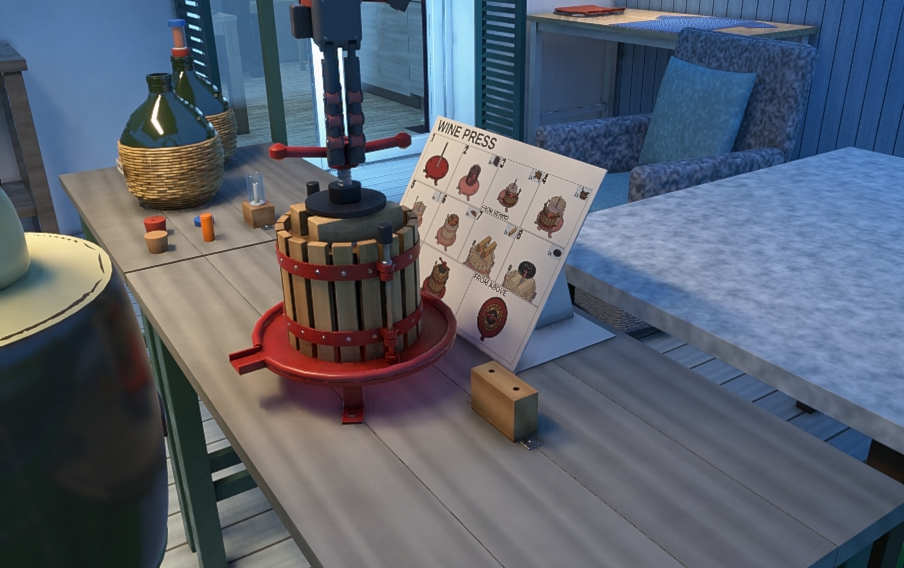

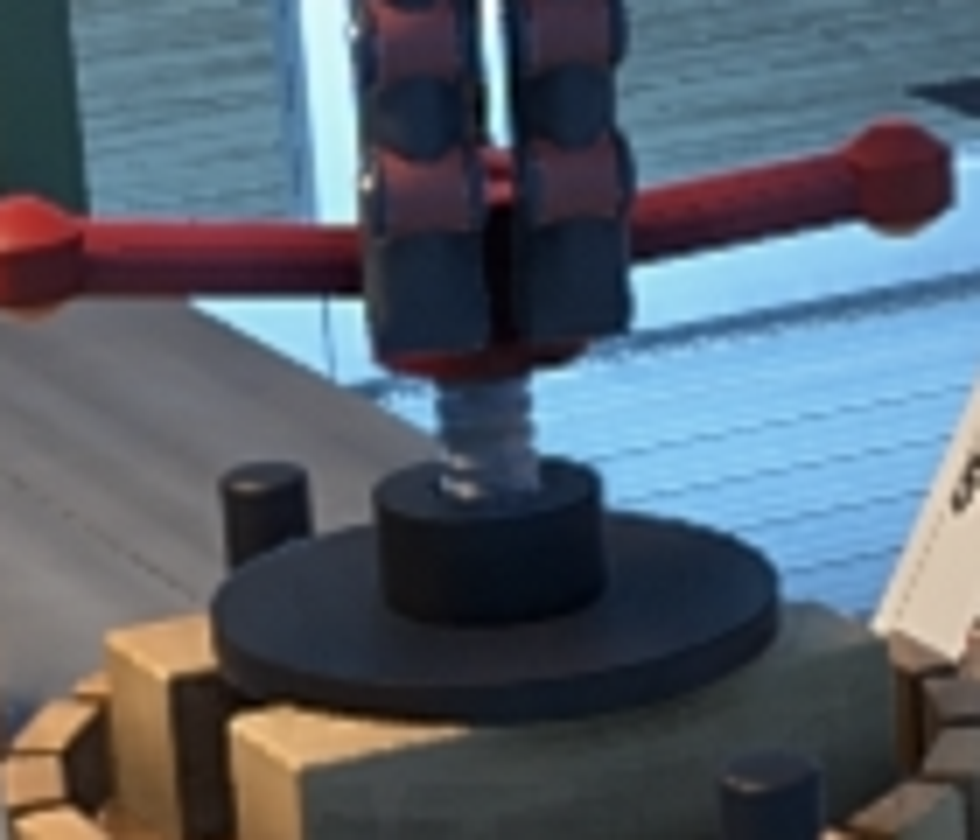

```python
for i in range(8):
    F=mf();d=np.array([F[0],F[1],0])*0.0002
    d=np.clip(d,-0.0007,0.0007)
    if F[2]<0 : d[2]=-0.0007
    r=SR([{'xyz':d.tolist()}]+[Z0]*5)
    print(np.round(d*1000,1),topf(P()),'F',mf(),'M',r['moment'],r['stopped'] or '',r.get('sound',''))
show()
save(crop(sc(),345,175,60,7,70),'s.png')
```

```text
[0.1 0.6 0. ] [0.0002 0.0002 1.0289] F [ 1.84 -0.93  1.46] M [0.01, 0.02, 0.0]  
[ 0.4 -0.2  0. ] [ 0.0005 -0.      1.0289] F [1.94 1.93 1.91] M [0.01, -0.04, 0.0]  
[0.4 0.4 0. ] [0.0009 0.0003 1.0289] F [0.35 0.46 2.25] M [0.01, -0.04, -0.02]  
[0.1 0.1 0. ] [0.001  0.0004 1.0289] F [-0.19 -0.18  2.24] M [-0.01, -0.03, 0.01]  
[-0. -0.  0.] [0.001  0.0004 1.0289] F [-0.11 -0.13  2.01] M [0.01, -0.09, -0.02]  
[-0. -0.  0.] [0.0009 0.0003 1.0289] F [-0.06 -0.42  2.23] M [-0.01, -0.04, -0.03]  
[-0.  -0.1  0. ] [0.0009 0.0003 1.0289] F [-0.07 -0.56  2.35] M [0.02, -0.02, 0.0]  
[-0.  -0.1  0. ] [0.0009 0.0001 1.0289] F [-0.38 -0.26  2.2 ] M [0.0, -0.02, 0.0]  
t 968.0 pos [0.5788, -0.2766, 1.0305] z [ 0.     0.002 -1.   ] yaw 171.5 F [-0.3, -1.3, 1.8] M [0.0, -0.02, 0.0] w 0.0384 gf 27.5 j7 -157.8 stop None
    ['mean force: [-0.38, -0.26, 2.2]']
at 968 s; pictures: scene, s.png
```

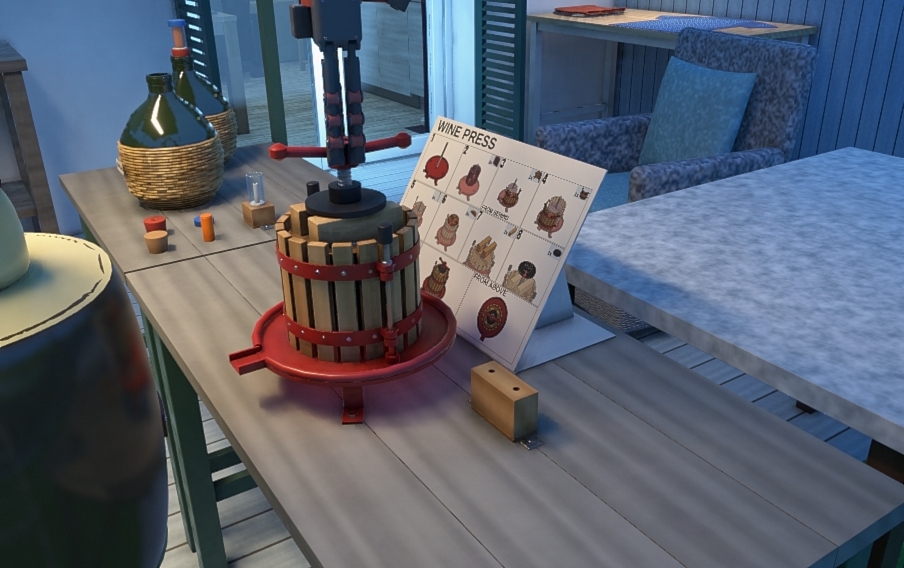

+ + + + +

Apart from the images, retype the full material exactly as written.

```python
for i in range(8):
    F=mf();d=np.array([F[0],F[1],0])*0.0002
    d=np.clip(d,-0.0007,0.0007)
    if F[2]<0 : d[2]=-0.0007
    r=SR([{'xyz':d.tolist()}]+[Z0]*5)
    print(np.round(d*1000,1),topf(P()),'F',mf(),'M',r['moment'],r['stopped'] or '',r.get('sound',''))
show()
save(crop(sc(),345,175,60,7,70),'s.png')
```

```text
[0.1 0.6 0. ] [0.0002 0.0002 1.0289] F [ 1.84 -0.93  1.46] M [0.01, 0.02, 0.0]  
[ 0.4 -0.2  0. ] [ 0.0005 -0.      1.0289] F [1.94 1.93 1.91] M [0.01, -0.04, 0.0]  
[0.4 0.4 0. ] [0.0009 0.0003 1.0289] F [0.35 0.46 2.25] M [0.01, -0.04, -0.02]  
[0.1 0.1 0. ] [0.001  0.0004 1.0289] F [-0.19 -0.18  2.24] M [-0.01, -0.03, 0.01]  
[-0. -0.  0.] [0.001  0.0004 1.0289] F [-0.11 -0.13  2.01] M [0.01, -0.09, -0.02]  
[-0. -0.  0.] [0.0009 0.0003 1.0289] F [-0.06 -0.42  2.23] M [-0.01, -0.04, -0.03]  
[-0.  -0.1  0. ] [0.0009 0.0003 1.0289] F [-0.07 -0.56  2.35] M [0.02, -0.02, 0.0]  
[-0.  -0.1  0. ] [0.0009 0.0001 1.0289] F [-0.38 -0.26  2.2 ] M [0.0, -0.02, 0.0]  
t 968.0 pos [0.5788, -0.2766, 1.0305] z [ 0.     0.002 -1.   ] yaw 171.5 F [-0.3, -1.3, 1.8] M [0.0, -0.02, 0.0] w 0.0384 gf 27.5 j7 -157.8 stop None
    ['mean force: [-0.38, -0.26, 2.2]']
at 968 s; pictures: scene, s.png
```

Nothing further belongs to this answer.